Creative Commons and Webcomics by T Campbell

Traditional copyright faces webcomics with an uncomfortable choice. Its restrictions, properly enforced, would mean a virtual end to crossovers and homages, fan art, fan fiction, and many other staples that make the webcomic a more entertaining creation and foster artistic growth.

A total lack of copyright, however, leaves unscrupulous readers free to “bootleg” subscription sites, program tools to deprive comics of advertising revenue, and even profit from others’ labor without permission.

The Creative Commons license presents a possible solution. It lets copyright holders to grant some of their rights to the public while retaining others, through a variety of licensing and contract schemes, which may include dedication to the public domain or open content licensing terms.

Answering a few of our copyright questions are some well-known names associated with Creative Commons, and a cartoonist who’s well-versed in technological issues.

  • Lawrence Lessig is chairman of the Creative Commons project, a Professor of Law at Stanford Law School and founder of the school's Center for Internet and Society. He has also taught at Harvard, Chicago and Berlin and represented web site operator Eric Eldred in the ground-breaking case Eldred v. Ashcroft, a challenge to the 1998 Sonny Bono Copyright Term Extension Act.
  • Neeru Paharia is Assistant Director of Creative Commons and was instrumental in creating its "copyright comics" section, which explains the hows and whys of Creative Commons and is released under a Creative Commons license.
  • Mia Garlick is the new General Counsel for Creative Commons.
  • JD Frazer is the creator of UserFriendly, one of the first online strips to gather a truly massive following. His comic, about tech life and work, has featured many references to free software and the open source movement, yet he's had to defend his own IP and copyright from those who'd be a little too free with them.
  • Finally, Cory Doctorow, widely hailed as one of the greatest SF authors of the 21st century, has written extensively on copyright issues and released novels under different versions of the Creative Commons license. He is outreach coordinator for the Electronic Frontier Foundation.

 

Comixpedia: I'd like to kick things off with the question that motivated this roundtable in the first place: Which rights should online cartoonists keep for themselves, and what rights should they give back to the community?

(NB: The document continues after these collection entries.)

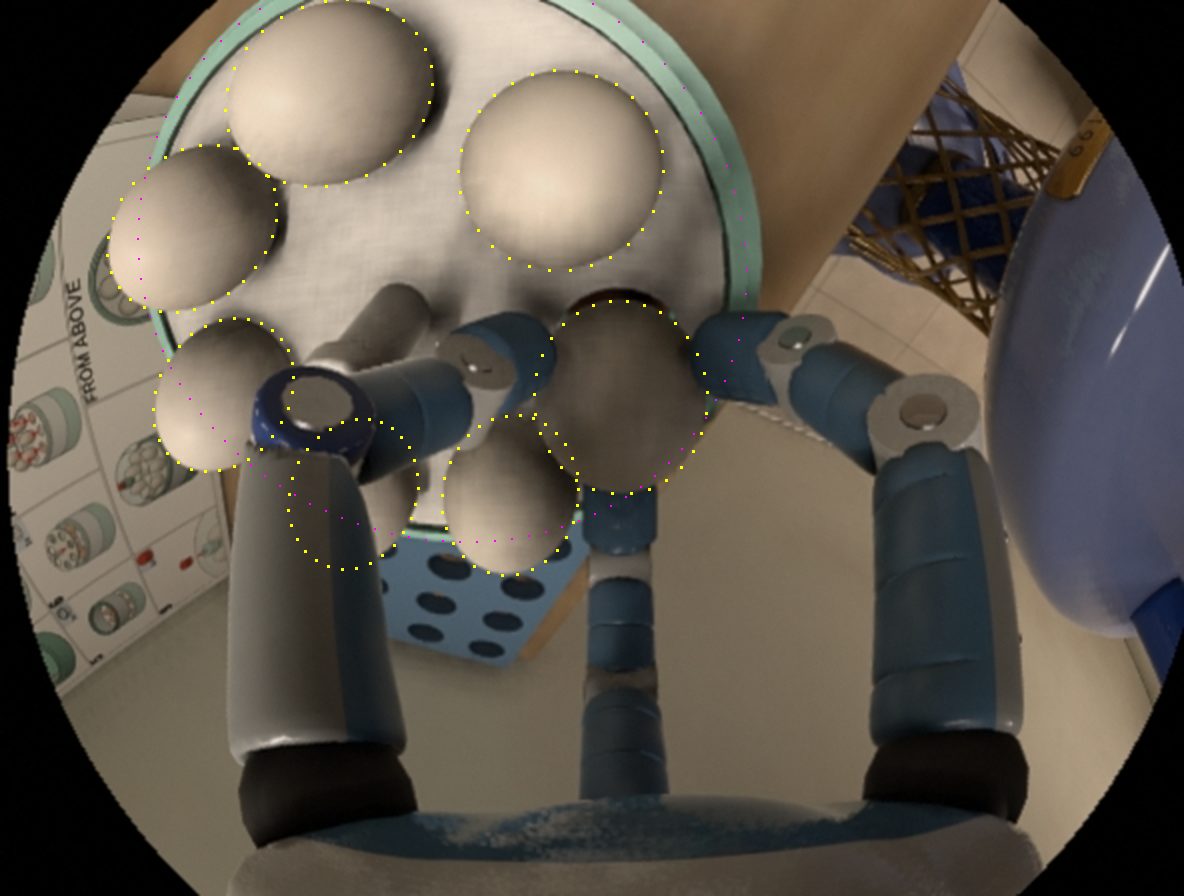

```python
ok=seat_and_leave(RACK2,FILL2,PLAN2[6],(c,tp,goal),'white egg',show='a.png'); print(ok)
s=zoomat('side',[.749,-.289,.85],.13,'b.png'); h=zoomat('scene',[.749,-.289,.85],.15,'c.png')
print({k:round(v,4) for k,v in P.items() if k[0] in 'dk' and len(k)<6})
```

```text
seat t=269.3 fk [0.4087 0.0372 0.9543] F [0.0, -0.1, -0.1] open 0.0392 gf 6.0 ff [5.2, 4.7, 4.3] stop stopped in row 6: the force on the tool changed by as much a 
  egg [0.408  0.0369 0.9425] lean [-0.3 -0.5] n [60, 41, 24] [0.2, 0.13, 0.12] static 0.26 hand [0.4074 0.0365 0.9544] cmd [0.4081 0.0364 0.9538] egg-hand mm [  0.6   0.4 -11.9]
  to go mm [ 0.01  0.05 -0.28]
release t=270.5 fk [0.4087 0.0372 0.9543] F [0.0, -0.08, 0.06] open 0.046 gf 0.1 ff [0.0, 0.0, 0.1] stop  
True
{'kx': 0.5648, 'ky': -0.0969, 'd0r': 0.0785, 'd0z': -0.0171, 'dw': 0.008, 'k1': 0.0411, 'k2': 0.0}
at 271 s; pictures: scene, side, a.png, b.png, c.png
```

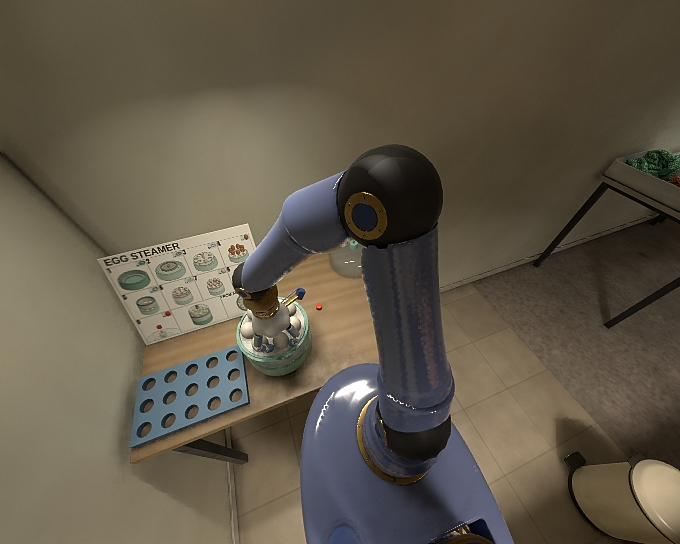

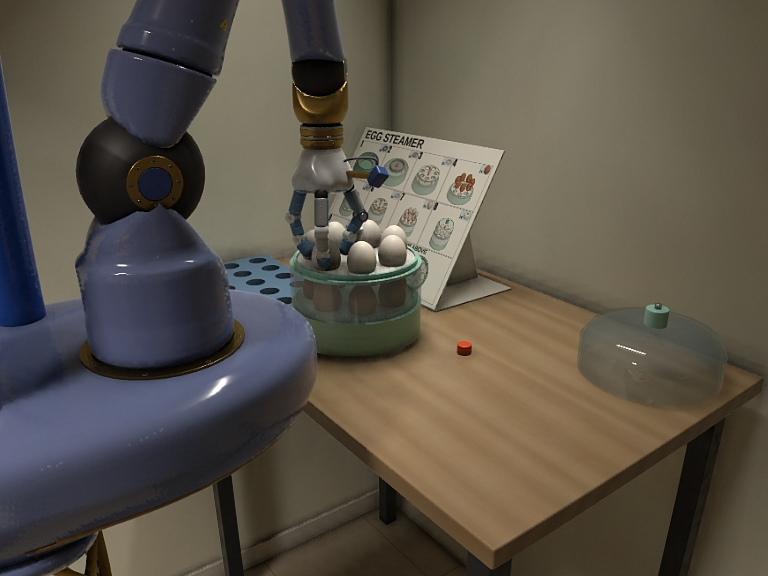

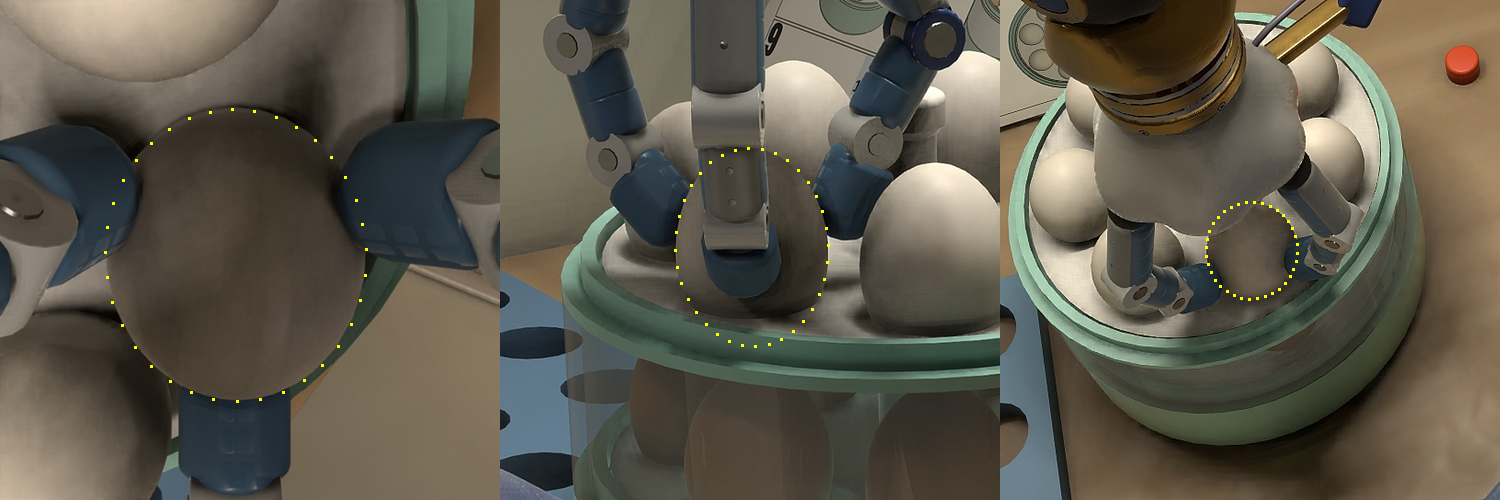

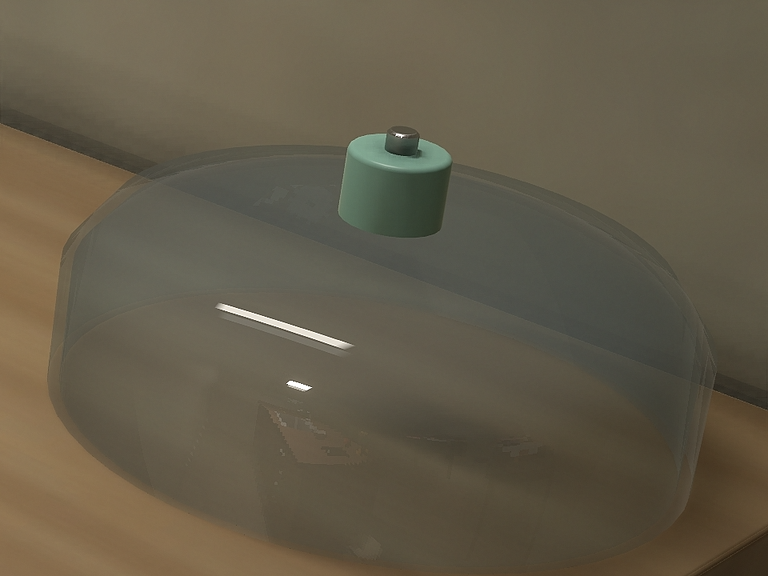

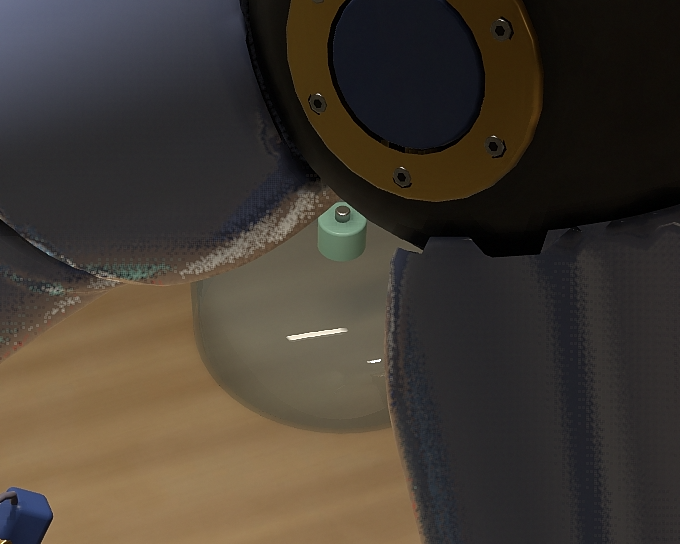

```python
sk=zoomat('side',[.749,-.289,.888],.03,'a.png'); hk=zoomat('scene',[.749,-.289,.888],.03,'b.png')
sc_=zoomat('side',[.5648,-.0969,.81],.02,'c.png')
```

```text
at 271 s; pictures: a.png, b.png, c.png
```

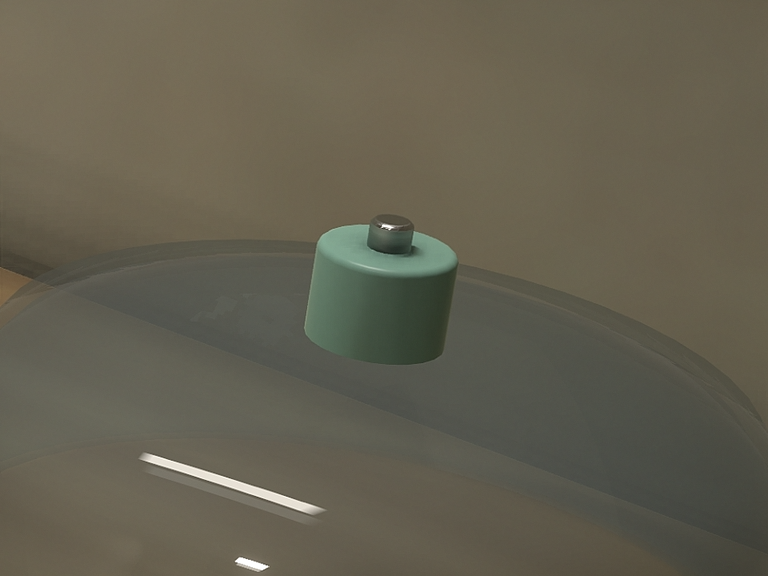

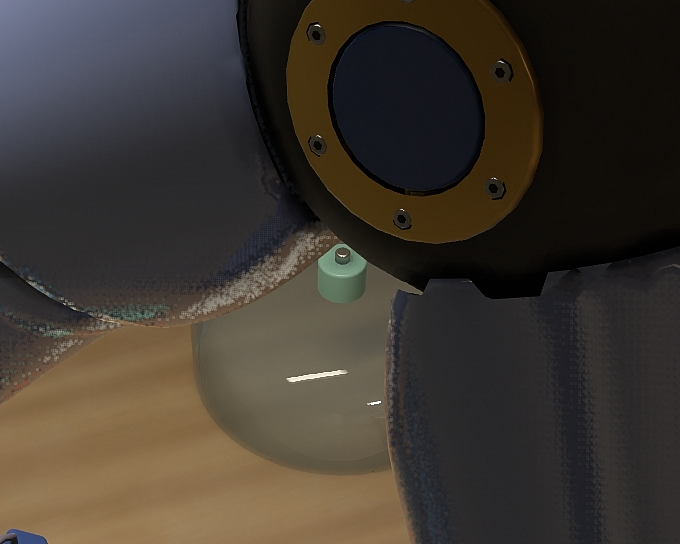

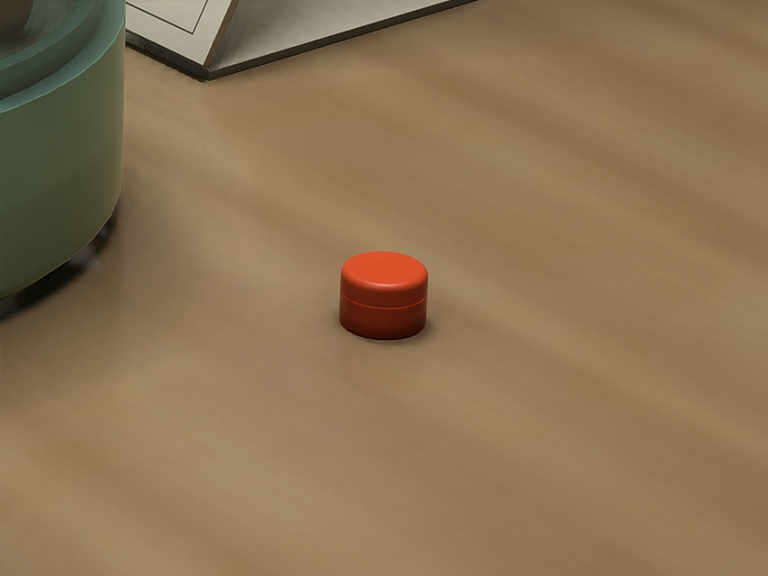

Doctorow: Here's one: if you go into a comics shop today and buy the first perfect-bound collection of a new book, you'll get issues 1-5. Ask the shop clerk for issue 6 after you finish it, and he'll tell you that the series if up to book 8 now, and 6 and 7 are gone forever. You can wait six months and get the next collection of issues 6-10, or you can start reading the serial at book 8.

The interesting thing is that the audience for perfect-bound collections is different — and broader — than the (dwindling) market for individual comics. They shop in bookstores, not specialty stores, and if we could convert some fraction of them to comics readers, we could migrate these people to the specialty stores and prop up that core business. But it is prohibitively expensive to warehouse and distribute all the comics after their month on the shelf has expired.

Now, what would happen if every comic was downloadable from the web 30 days after it was published (e.g., the day of its "display until" date)?

Would it cannibalize any of the existing sales of comics?

I don't think so. The board-and-bag fans will not eschew the stores just because they can get a reading copy online. Maybe you'll lose the "reading copy" sales to readers who buy two copies and keep one pristine and untouched, but they're a tiny, tiny minority of comics buyers.

Would it lead to new sales of comics?

Yes. People who want to convert from bookstore-based collection-readers to monthly serial readers can fill in the gap between the current collection and the monthly by downloading it. This is the largest pool of untapped, ready-to-be-converted buyers for monthly books, and they represent a sizable potential infusion of new money into the field.

The rights question is, "How to best enable this?"

Baen Books publishes series science fiction, and if you buy book 13 of a Baen Book, it comes with a CD ROM containing books 1-12, and you can also download these gratis from their website, and recirculate them. There is no [digital rights management]. Universally Baen's experience is that they sell more of book 13, and MORE OF BOOKS 1-12. The word-of-mouth effect of people sharing these books around, making concordances, quoting long sections of them in online reviews, emailing them to friends, etc — it drives WAY more sales than it displaces.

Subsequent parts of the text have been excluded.